The prologue intends to encourage the reader to continue reading into the body of the text. The 'terrors wild, and legends drear' are clearly intended to incite the excitement and fear necessary to make a good ghost story. Such active language seems to promise a good scare for those venturing on into the volume of poetry. The ten haunting poems following the prologue embody the superstitious quality briefly displayed by the prologue. Unfortunately, the curdling of blood fails to reach a full boil because Bannerman repeatedly stops the heat precisely at a point where a frightening climax is anticipated.

Bannerman begins her poems, most of which are constructed of quatrain, balladic stanzas, with descriptions that set the scene for the expected, mythically haunting action promised by the prologue. These descriptors display Bannerman's excellent ability to incite fear and build suspense within the reader. She writes using phrases like, "shrinking feet" (69), "wild sea-shore" (80), "An awful cov'ring made:/ And then that sky, of dusky red,/ The dead of night had been less dread/ Than that uncertain shade" (104), and "A wind blew up,…it was sultry warm,/ It shook the saddle-vow!/ But not one hair of that bristly mane/ Was waved to and fro…" (116). Bannerman organizes her words in this manner throughout all ten poems, revealing her natural talent for creating images capable of instigating fearful emotions.

In "The Prophetess of The Oracle Of Seam," Bannerman conjures a dark, foreboding image:
          Round Seam's isle the black waves boil
          On the rough, rough rocks below,
          And none can tell the date or time
          Since they were tossed so!

          Yet there comes a night, at the equinox height,
          When the waters sleep below,
          And a sound is heard, that stoppeth not,
          Like the shrieks of a soul in woe!

          'Twas on that night, when the winds were dumb,
          And the tossing waters still,
          That a ship was 'nighted, on her way,
          By the rocks of Seam's isle. (19-21)
The waves that 'boil,' the 'rough, rough rocks,' and the eerie sound compared to 'the shrieks of a soul in woe' charm the reader's senses.
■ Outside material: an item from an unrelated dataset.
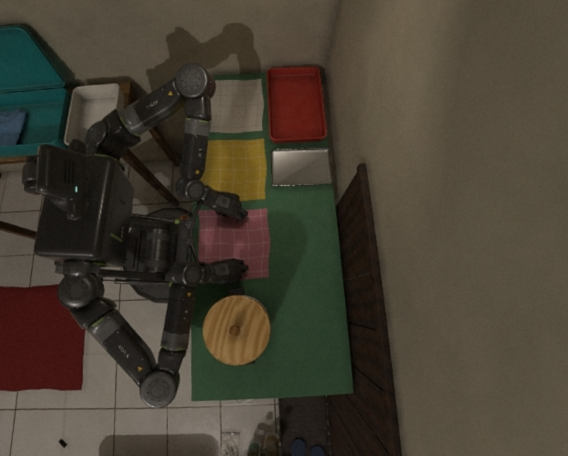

Bannerman begins all of her poems in much this same way. This specific excerpt not only displays Bannerman's descriptive talent, but also her love for the exclamatory. In the sixteenth stanza, a reoccurring use of the exclamation point begins. By the twenty-first, it becomes so common that two exclamation points exist per stanza. This subsequently agitates and stirs excited emotions.
          Sorely wrung was every heart,
          Within that ship, that heard the tale!
          They listen'd still, in dumb despair,
          By the unmoving sail!

          They press'd around that aged priest,
          As he rais'd the crucifix on high!
          And they look'd for nothing now to come,
          But that they all must die!... (26)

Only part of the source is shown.